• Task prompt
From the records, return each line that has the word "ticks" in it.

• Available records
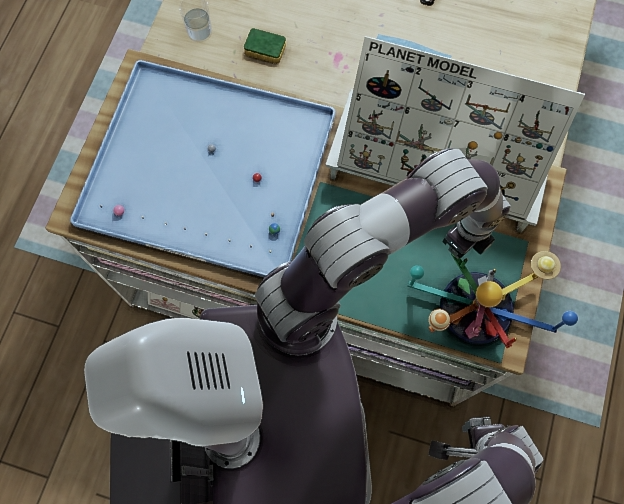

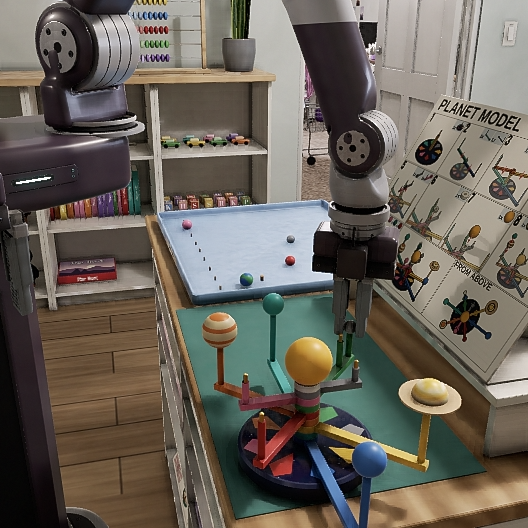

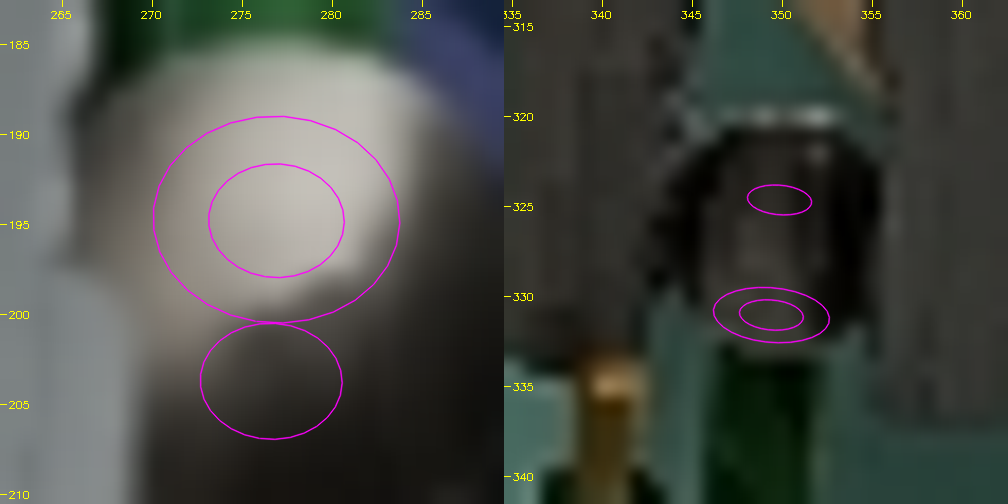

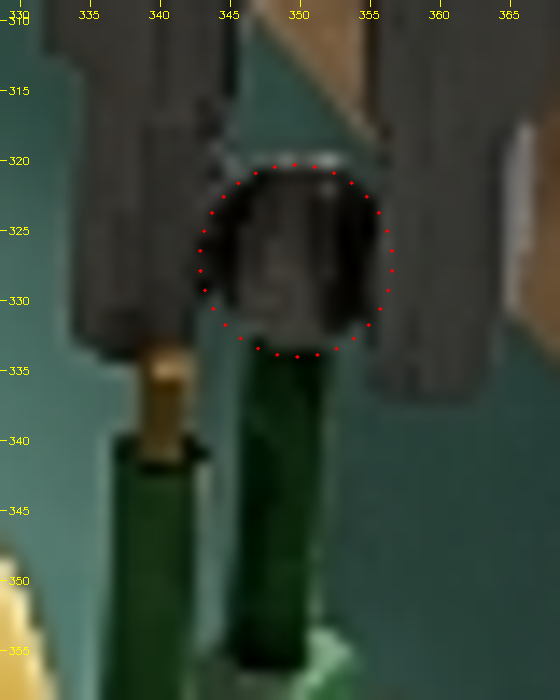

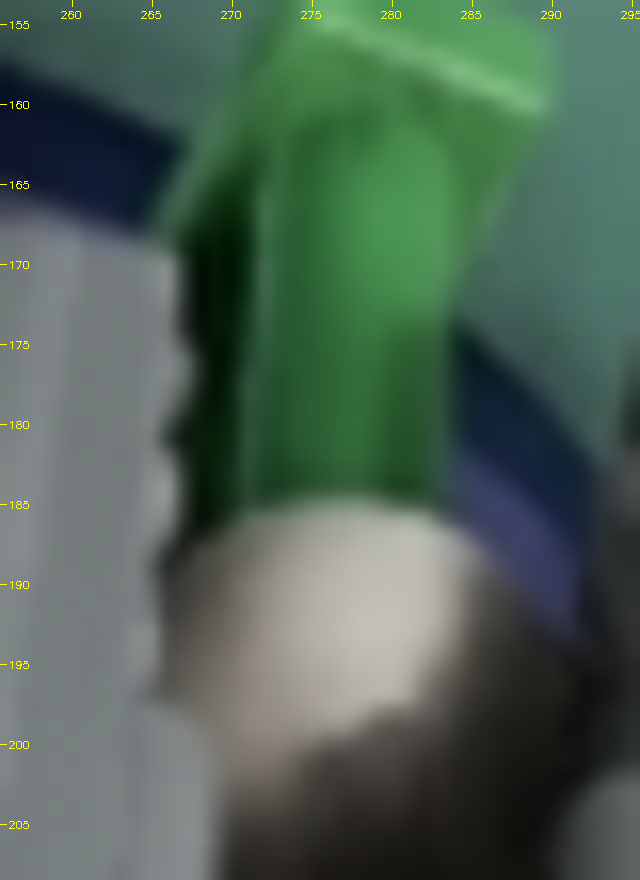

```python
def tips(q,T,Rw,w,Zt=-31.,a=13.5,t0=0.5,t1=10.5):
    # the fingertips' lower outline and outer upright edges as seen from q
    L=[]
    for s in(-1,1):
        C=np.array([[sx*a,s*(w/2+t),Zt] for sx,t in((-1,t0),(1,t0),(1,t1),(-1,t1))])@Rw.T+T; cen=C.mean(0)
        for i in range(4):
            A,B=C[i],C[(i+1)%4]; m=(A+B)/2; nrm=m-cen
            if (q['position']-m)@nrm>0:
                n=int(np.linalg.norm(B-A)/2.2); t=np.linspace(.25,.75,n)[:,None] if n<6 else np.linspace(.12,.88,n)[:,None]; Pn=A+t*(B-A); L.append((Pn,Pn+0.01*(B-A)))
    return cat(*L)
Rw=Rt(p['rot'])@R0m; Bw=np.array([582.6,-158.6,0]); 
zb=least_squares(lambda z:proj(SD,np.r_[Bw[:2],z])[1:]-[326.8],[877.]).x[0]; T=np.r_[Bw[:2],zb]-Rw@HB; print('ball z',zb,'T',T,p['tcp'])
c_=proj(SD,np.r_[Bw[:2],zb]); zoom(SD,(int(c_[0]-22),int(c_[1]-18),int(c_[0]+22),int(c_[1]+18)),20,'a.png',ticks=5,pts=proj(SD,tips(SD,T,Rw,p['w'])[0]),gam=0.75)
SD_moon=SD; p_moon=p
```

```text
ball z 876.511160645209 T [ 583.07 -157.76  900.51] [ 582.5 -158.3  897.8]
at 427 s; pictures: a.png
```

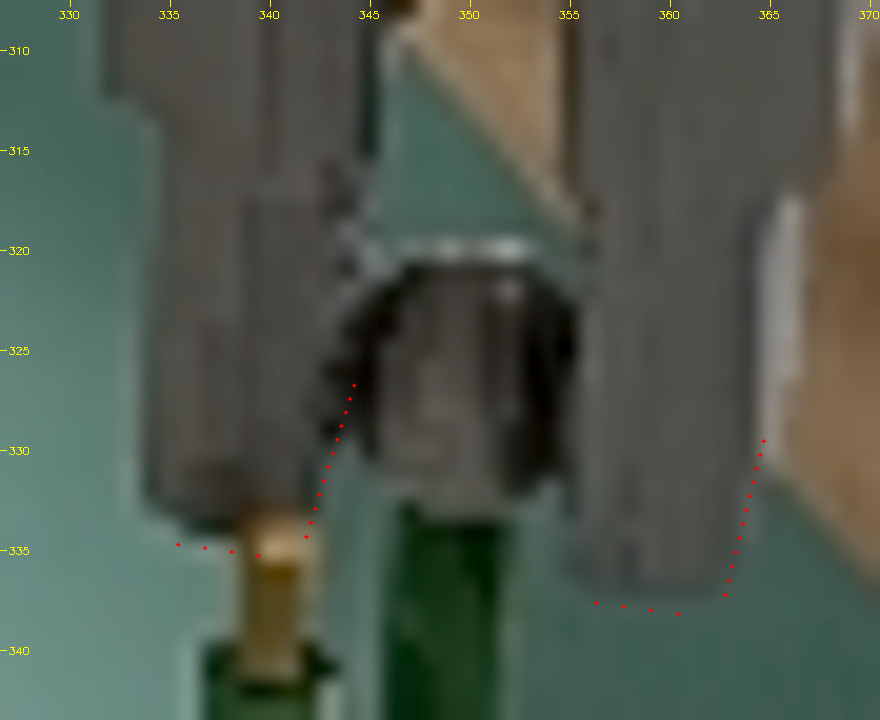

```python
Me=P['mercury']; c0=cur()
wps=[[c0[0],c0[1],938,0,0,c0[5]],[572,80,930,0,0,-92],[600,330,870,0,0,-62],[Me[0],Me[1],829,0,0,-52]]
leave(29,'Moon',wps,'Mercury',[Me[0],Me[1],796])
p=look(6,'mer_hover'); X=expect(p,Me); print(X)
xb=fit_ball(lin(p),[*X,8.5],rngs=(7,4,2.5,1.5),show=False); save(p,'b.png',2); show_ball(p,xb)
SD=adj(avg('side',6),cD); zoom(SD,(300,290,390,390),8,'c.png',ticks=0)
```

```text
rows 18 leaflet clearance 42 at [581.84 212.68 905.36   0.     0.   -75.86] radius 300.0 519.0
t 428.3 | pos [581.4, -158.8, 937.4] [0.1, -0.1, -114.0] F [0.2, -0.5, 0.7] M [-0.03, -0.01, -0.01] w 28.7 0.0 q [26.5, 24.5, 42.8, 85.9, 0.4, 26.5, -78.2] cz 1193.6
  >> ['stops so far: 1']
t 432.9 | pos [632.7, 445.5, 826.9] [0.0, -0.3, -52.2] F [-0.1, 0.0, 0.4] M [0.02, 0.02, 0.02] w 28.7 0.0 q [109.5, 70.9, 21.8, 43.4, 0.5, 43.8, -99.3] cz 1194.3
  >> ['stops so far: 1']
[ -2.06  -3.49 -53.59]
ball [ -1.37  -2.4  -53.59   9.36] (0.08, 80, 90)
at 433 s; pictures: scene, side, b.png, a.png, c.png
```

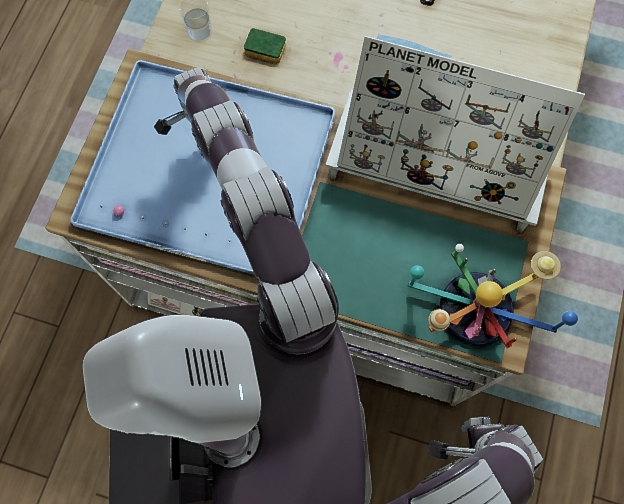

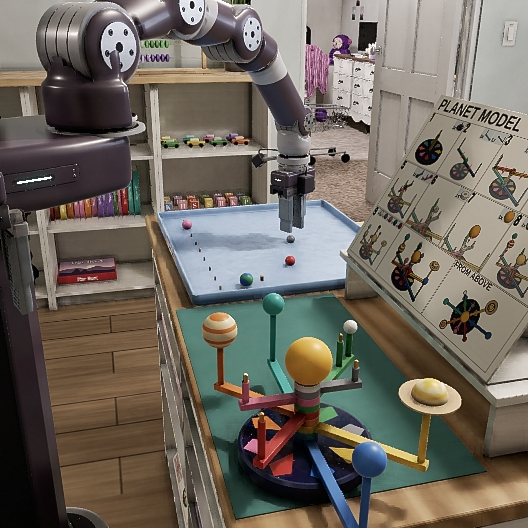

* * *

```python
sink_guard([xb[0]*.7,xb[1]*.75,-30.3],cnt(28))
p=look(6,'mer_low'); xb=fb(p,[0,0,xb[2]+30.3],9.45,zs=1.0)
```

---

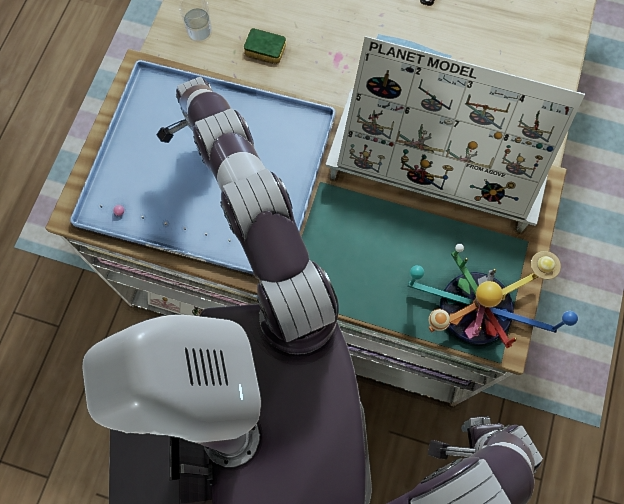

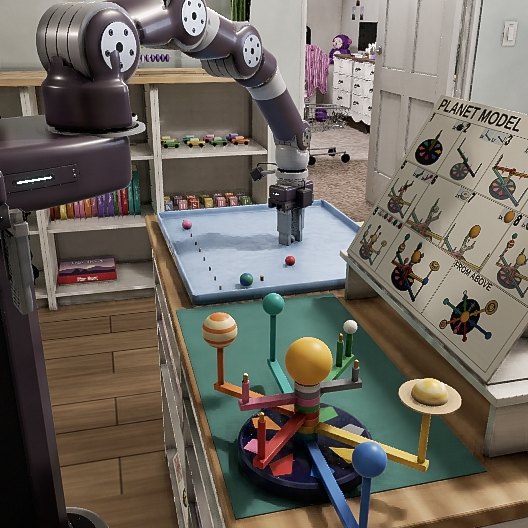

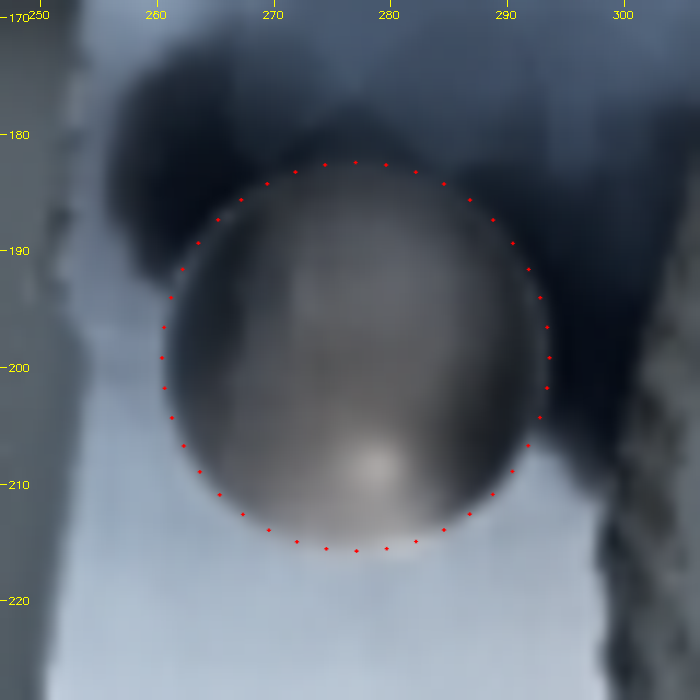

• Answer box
c_=proj(SD,np.r_[Bw[:2],zb]); zoom(SD,(int(c_[0]-22),int(c_[1]-18),int(c_[0]+22),int(c_[1]+18)),20,'a.png',ticks=5,pts=proj(SD,tips(SD,T,Rw,p['w'])[0]),gam=0.75)
SD=adj(avg('side',6),cD); zoom(SD,(300,290,390,390),8,'c.png',ticks=0)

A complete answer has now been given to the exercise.